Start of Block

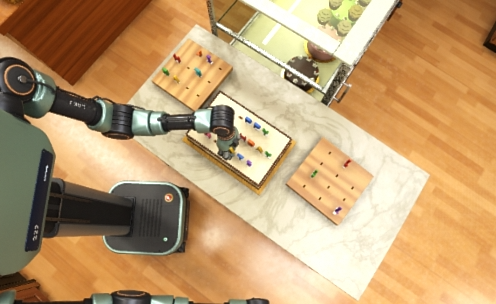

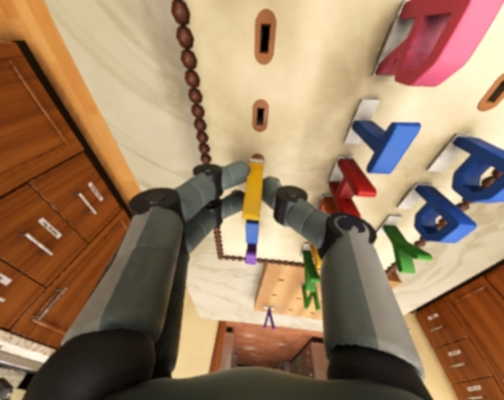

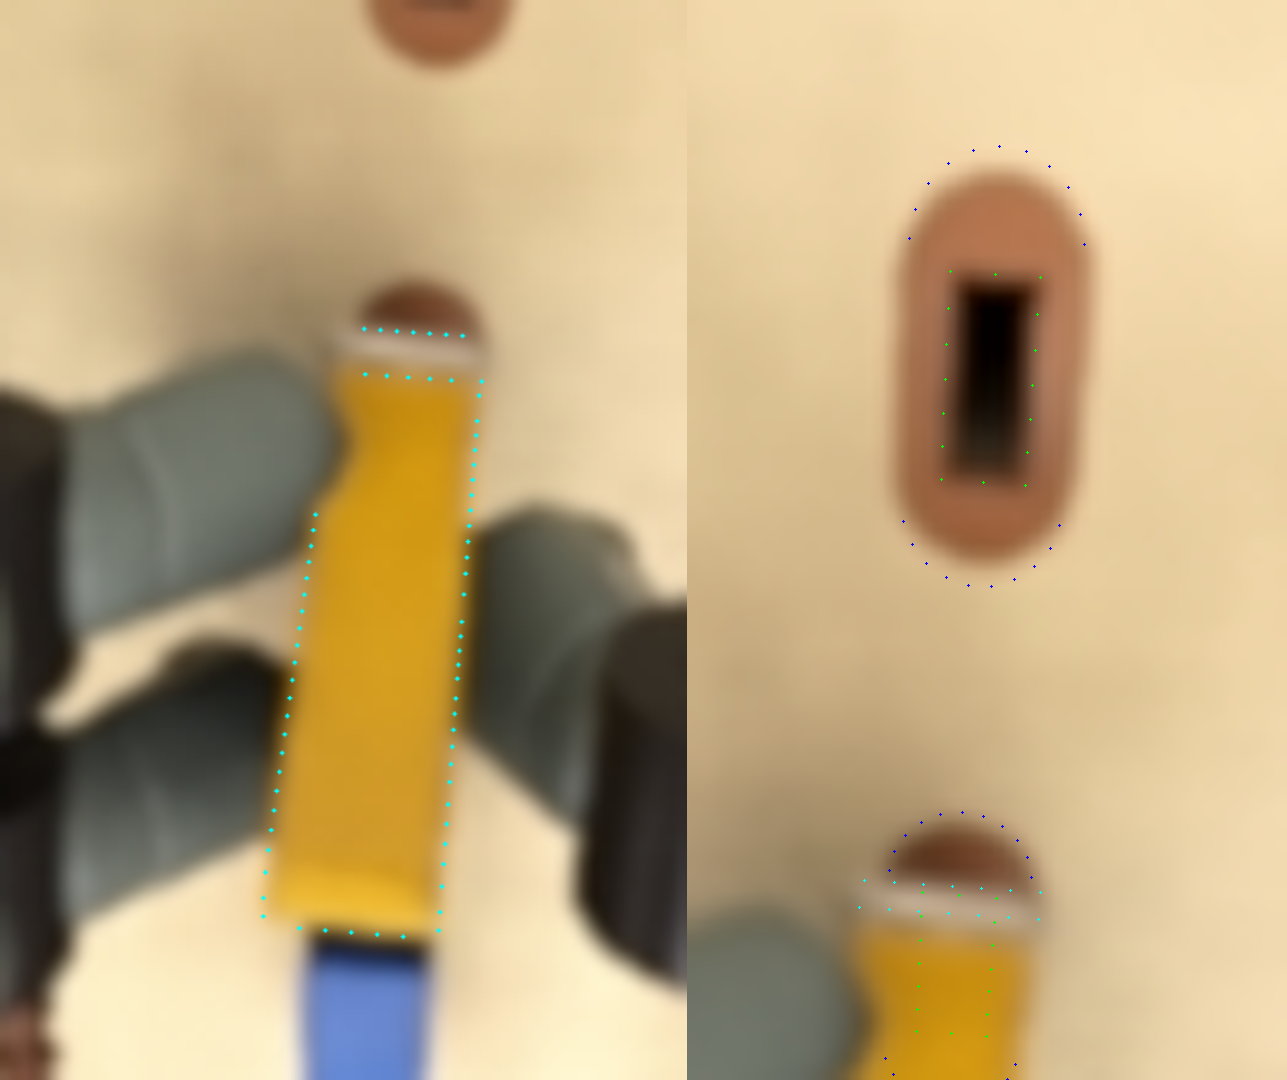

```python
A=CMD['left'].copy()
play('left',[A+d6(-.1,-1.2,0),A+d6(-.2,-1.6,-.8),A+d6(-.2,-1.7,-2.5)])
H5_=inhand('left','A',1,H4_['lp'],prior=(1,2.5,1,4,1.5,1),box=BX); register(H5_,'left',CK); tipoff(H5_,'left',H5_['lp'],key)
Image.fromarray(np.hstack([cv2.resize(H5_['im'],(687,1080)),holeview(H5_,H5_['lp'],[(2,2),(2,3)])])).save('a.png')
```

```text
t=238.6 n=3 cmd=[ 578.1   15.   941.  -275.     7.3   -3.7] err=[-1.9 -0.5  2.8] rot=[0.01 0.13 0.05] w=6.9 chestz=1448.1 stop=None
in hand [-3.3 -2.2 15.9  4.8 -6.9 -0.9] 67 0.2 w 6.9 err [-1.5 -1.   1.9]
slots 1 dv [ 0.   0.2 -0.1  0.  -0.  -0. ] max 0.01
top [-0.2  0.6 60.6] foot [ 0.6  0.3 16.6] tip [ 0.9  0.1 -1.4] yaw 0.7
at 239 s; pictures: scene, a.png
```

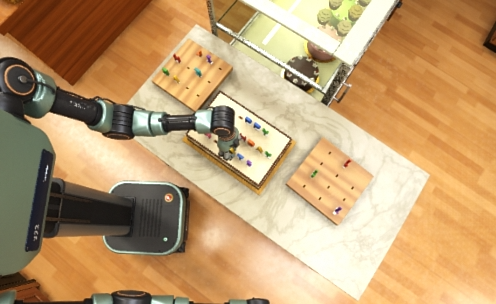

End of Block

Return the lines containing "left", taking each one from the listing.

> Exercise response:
A=CMD['left'].copy()
play('left',[A+d6(-.1,-1.2,0),A+d6(-.2,-1.6,-.8),A+d6(-.2,-1.7,-2.5)])
H5_=inhand('left','A',1,H4_['lp'],prior=(1,2.5,1,4,1.5,1),box=BX); register(H5_,'left',CK); tipoff(H5_,'left',H5_['lp'],key)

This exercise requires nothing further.